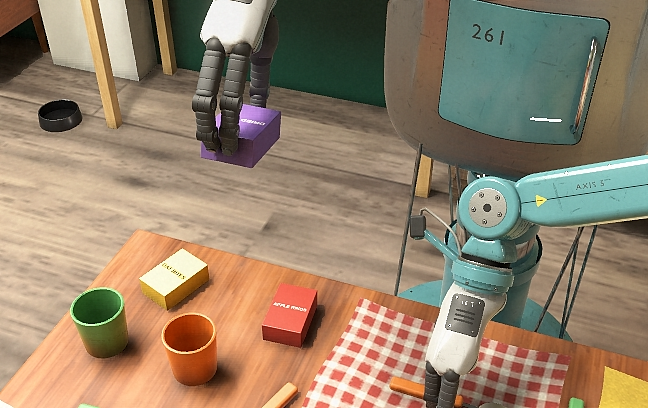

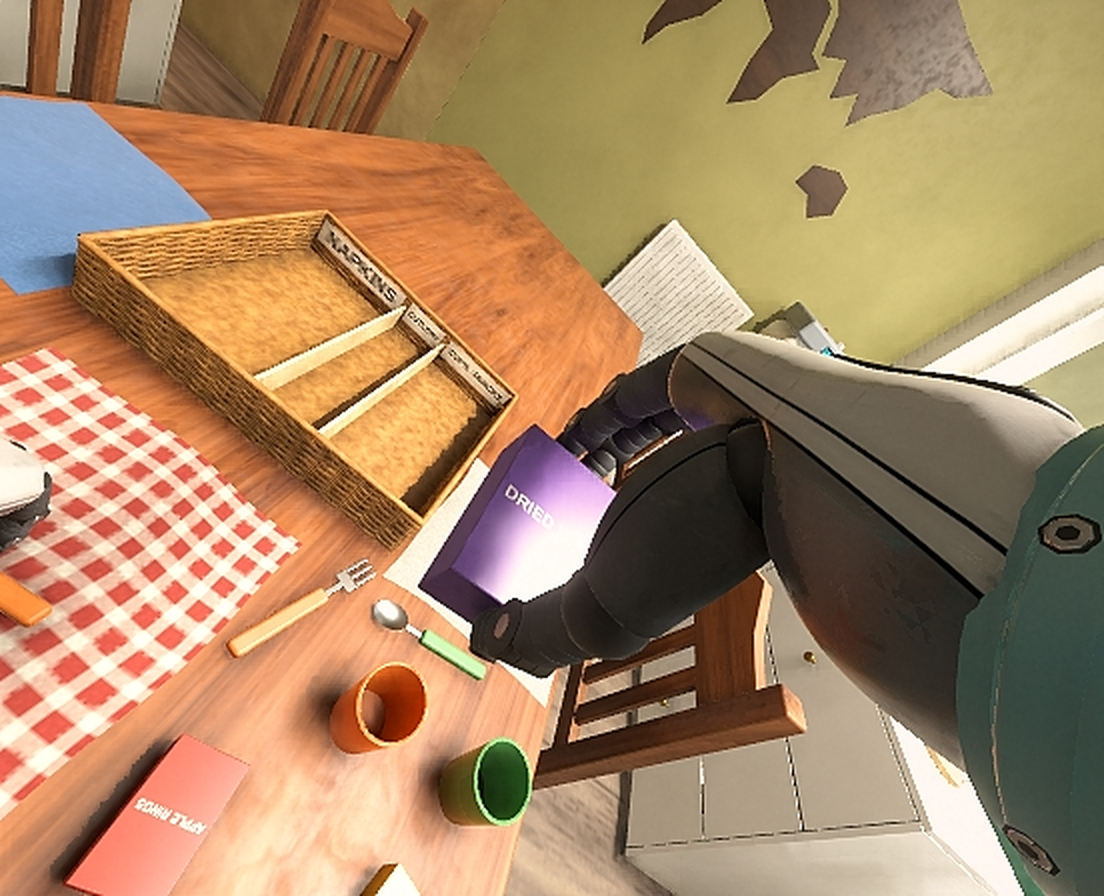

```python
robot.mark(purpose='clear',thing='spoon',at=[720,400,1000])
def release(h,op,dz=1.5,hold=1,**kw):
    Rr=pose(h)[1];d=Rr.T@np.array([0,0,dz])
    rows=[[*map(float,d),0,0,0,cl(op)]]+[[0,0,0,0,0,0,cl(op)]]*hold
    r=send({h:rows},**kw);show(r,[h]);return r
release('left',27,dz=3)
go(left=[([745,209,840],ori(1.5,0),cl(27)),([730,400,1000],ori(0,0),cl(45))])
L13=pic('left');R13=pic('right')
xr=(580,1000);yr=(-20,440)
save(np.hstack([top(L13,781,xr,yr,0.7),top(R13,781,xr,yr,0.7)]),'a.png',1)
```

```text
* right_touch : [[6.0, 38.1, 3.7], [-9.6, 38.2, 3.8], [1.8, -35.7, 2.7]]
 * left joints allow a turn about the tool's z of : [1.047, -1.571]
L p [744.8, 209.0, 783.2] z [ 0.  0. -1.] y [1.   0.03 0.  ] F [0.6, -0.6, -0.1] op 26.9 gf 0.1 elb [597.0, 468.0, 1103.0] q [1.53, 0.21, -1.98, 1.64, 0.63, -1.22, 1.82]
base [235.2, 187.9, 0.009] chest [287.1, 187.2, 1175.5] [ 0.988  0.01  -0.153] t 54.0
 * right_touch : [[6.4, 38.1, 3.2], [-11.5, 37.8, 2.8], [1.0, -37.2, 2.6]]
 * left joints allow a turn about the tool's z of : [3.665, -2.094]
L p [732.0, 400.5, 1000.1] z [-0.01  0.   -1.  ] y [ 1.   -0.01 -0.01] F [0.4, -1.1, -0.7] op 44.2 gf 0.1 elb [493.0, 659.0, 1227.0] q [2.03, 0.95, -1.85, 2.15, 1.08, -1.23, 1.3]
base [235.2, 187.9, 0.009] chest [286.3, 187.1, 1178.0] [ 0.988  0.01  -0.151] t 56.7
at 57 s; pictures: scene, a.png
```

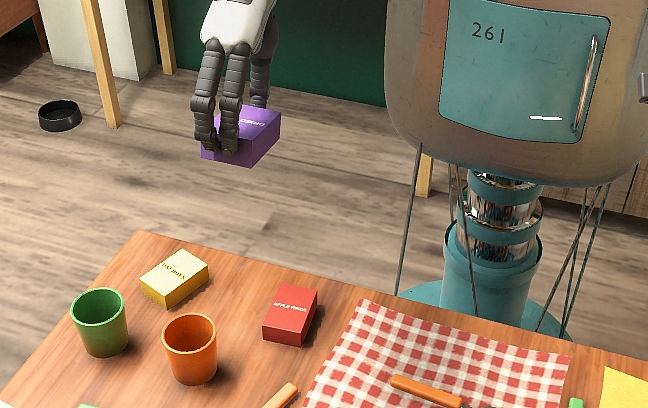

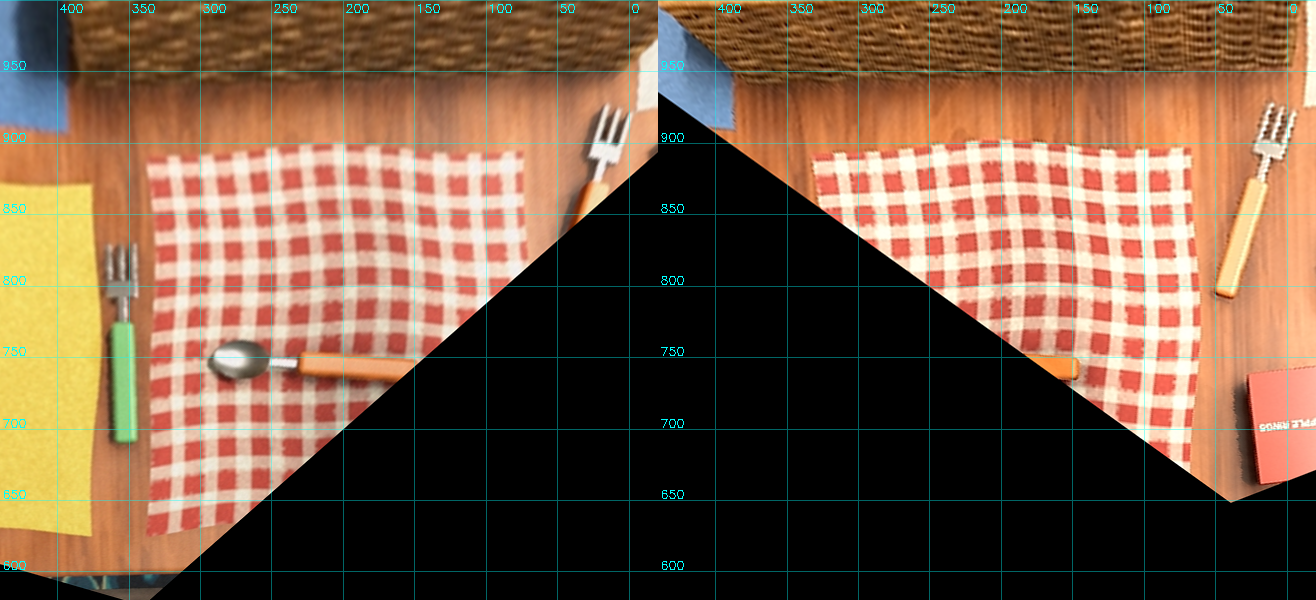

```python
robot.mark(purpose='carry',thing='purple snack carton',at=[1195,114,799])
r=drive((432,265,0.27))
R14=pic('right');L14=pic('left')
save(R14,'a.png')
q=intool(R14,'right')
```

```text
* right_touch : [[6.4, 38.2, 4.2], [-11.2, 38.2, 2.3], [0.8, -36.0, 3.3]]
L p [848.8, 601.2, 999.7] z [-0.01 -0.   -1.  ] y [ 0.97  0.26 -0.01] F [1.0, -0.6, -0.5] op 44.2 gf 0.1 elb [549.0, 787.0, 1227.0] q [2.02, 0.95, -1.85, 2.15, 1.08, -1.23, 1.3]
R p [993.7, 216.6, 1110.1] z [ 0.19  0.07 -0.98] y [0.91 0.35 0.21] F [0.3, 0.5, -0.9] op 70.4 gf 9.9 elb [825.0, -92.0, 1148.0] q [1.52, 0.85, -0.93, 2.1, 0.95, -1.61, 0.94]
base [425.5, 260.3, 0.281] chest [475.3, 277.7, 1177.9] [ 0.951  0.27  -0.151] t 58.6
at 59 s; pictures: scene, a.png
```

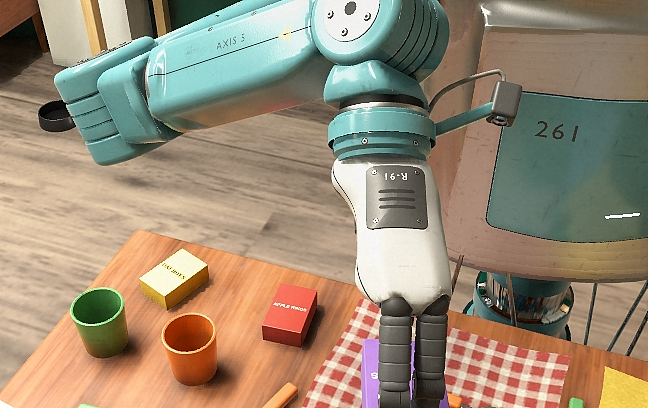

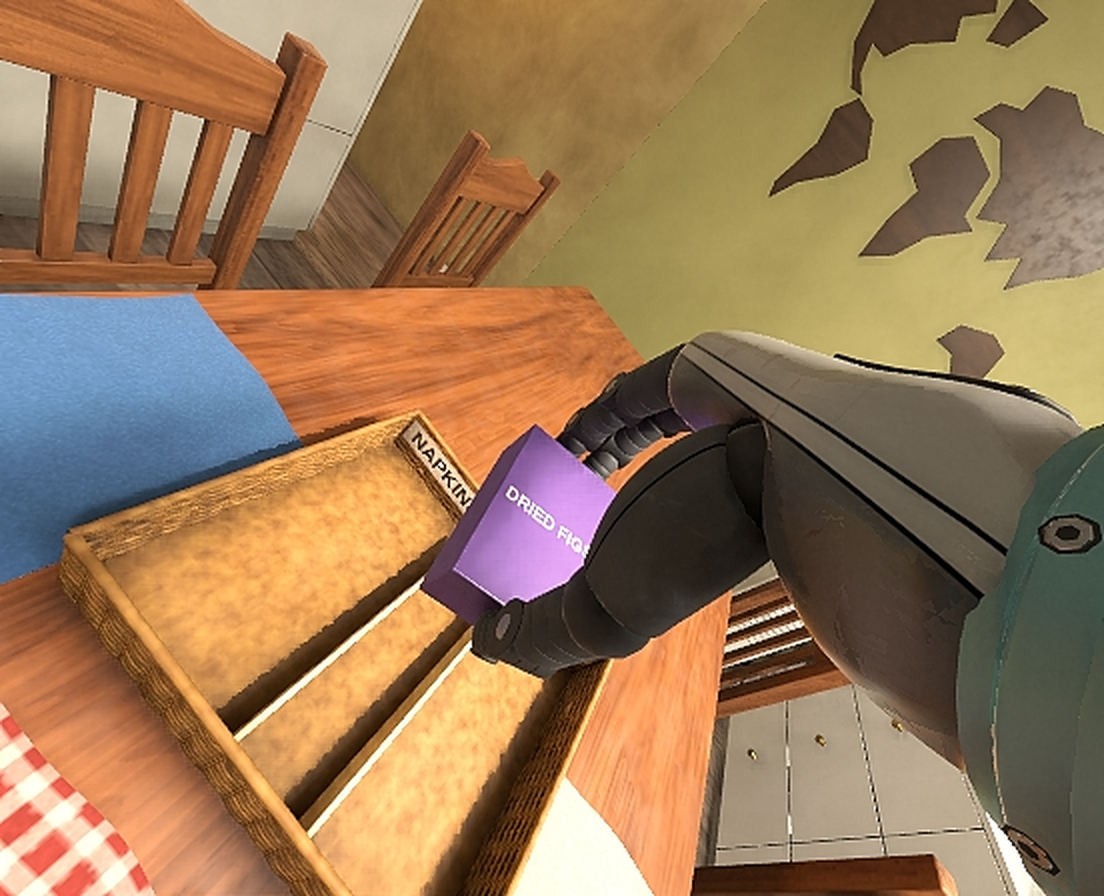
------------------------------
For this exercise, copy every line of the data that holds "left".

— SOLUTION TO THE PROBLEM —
release('left',27,dz=3)
go(left=[([745,209,840],ori(1.5,0),cl(27)),([730,400,1000],ori(0,0),cl(45))])
L13=pic('left');R13=pic('right')
 * left joints allow a turn about the tool's z of : [1.047, -1.571]
 * left joints allow a turn about the tool's z of : [3.665, -2.094]
R14=pic('right');L14=pic('left')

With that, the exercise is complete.